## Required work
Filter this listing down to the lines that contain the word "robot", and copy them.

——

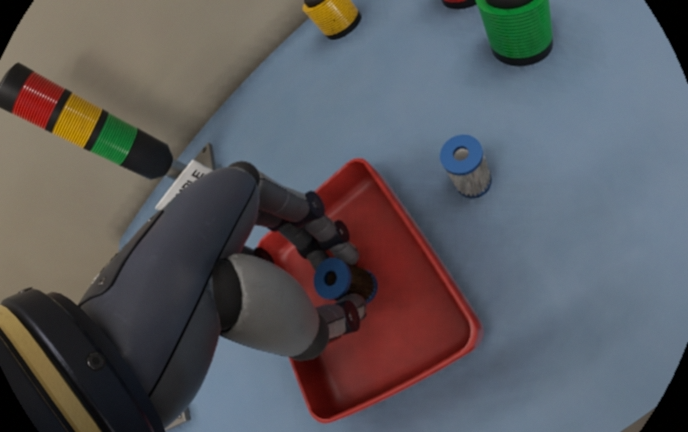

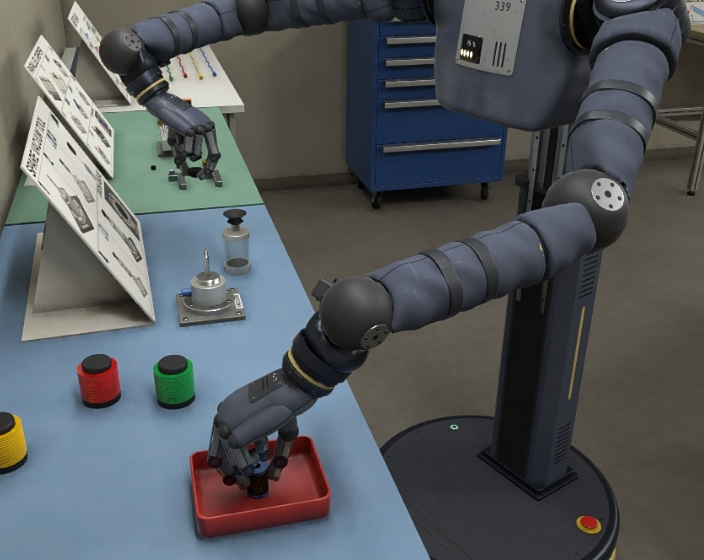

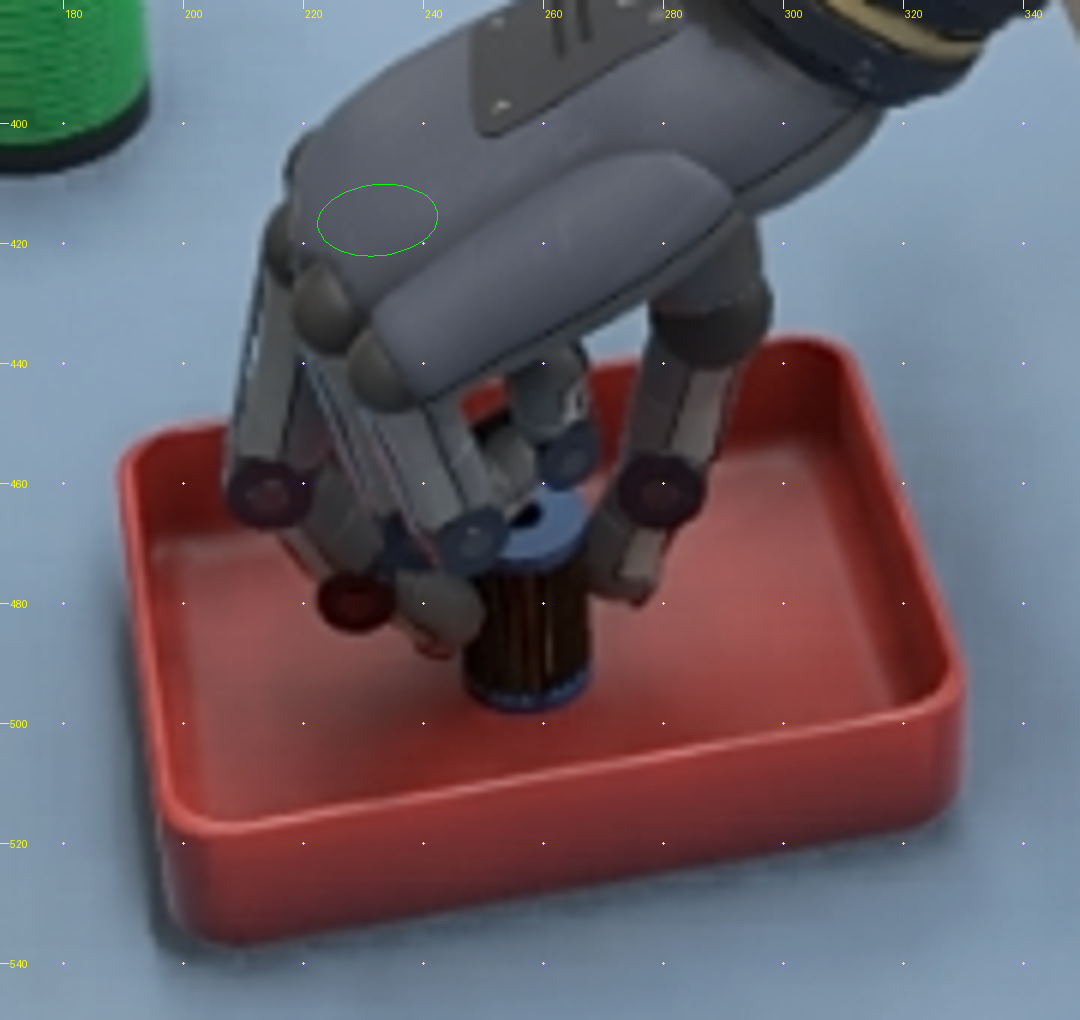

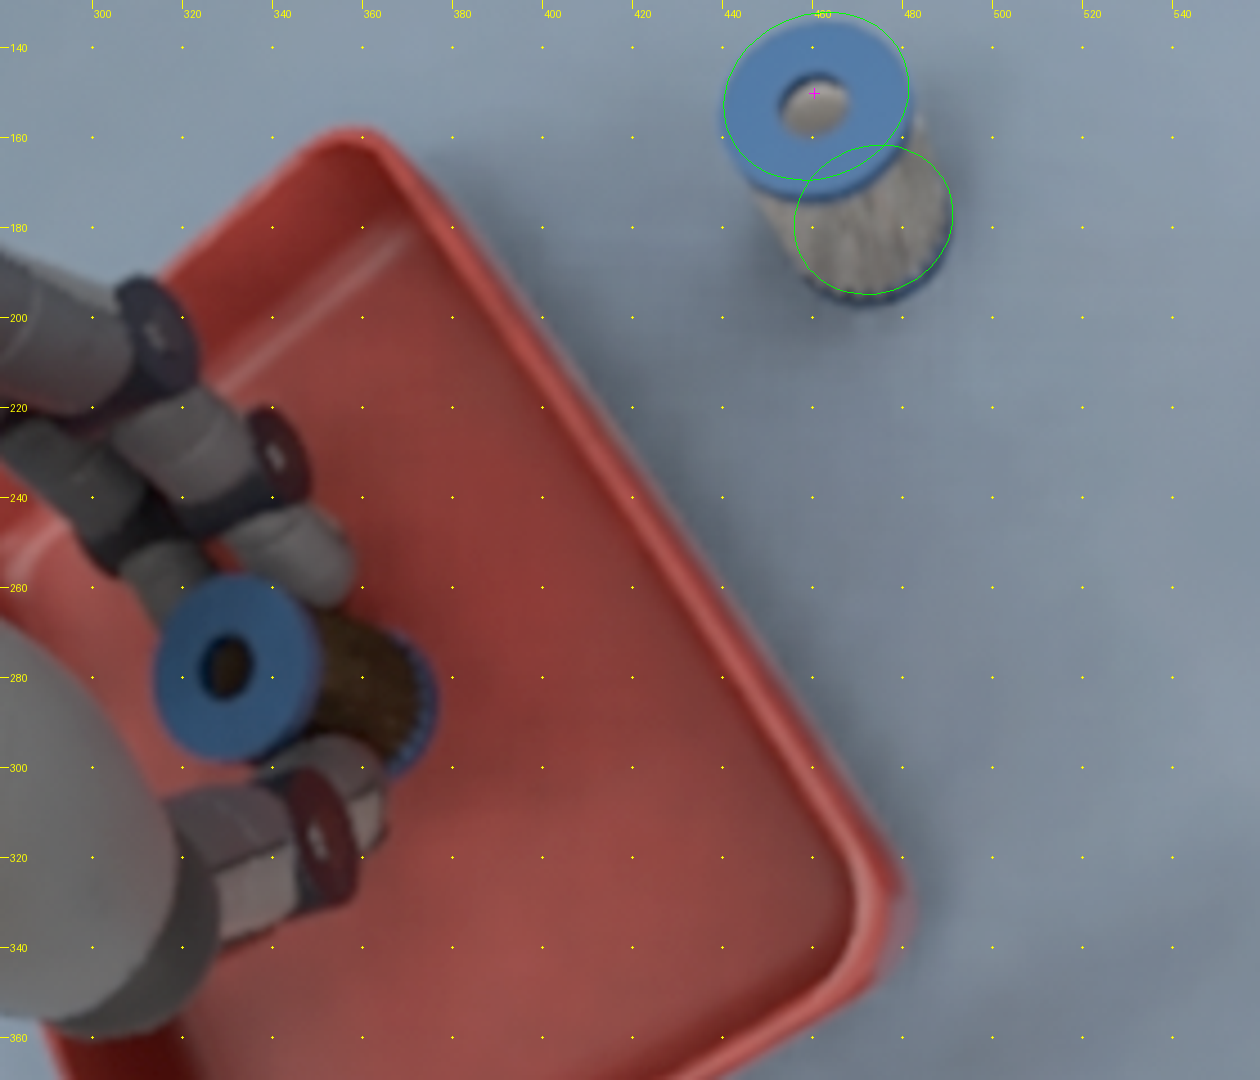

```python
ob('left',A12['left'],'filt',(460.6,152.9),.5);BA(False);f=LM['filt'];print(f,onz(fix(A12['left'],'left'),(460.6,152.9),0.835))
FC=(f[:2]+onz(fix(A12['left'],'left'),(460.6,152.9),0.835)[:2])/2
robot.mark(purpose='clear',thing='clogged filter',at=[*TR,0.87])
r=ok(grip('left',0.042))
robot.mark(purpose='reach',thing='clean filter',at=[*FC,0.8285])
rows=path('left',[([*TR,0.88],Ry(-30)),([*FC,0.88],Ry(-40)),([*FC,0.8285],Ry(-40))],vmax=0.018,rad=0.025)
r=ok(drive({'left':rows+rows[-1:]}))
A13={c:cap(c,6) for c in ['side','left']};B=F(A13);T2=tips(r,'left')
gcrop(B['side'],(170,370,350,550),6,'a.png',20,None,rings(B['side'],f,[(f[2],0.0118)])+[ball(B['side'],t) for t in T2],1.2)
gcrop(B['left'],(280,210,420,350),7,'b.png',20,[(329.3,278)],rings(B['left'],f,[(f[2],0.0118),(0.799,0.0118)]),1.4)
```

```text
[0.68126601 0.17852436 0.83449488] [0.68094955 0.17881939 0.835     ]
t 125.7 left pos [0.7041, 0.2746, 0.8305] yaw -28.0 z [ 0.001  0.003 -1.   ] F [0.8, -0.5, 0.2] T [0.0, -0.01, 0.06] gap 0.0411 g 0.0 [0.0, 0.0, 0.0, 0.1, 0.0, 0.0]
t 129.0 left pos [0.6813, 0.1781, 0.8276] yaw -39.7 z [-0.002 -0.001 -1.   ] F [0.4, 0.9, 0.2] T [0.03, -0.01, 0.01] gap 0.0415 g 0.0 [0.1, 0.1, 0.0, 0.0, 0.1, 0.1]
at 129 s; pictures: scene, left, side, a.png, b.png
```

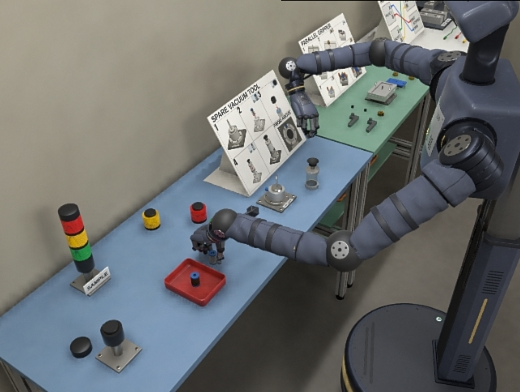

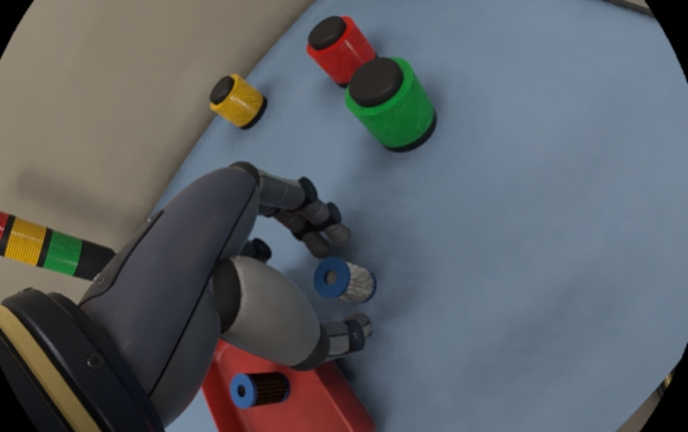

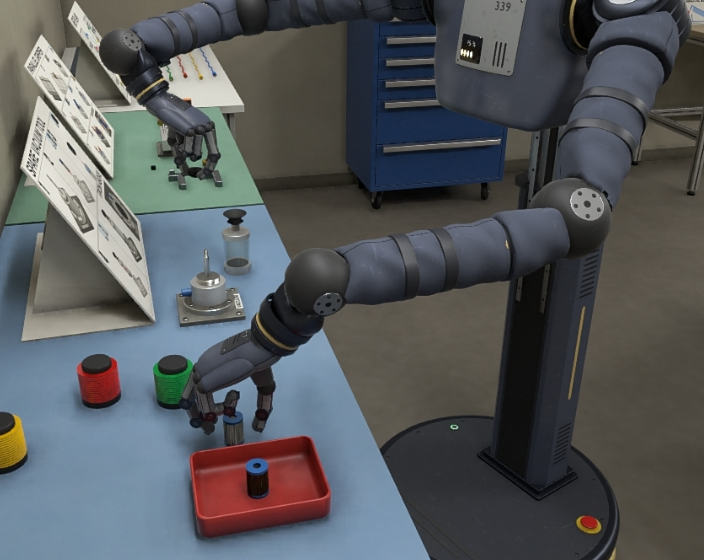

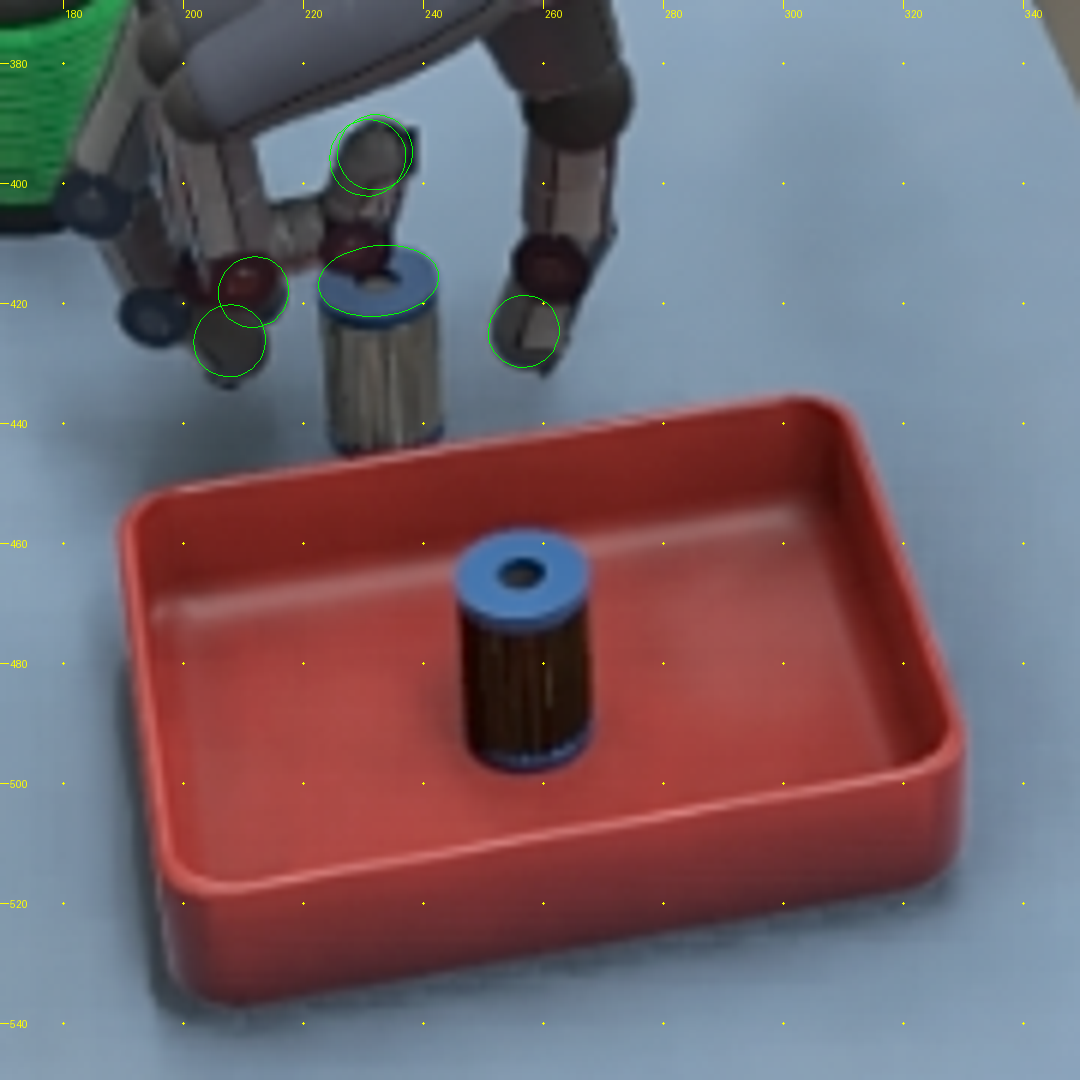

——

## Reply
robot.mark(purpose='clear',thing='clogged filter',at=[*TR,0.87])
robot.mark(purpose='reach',thing='clean filter',at=[*FC,0.8285])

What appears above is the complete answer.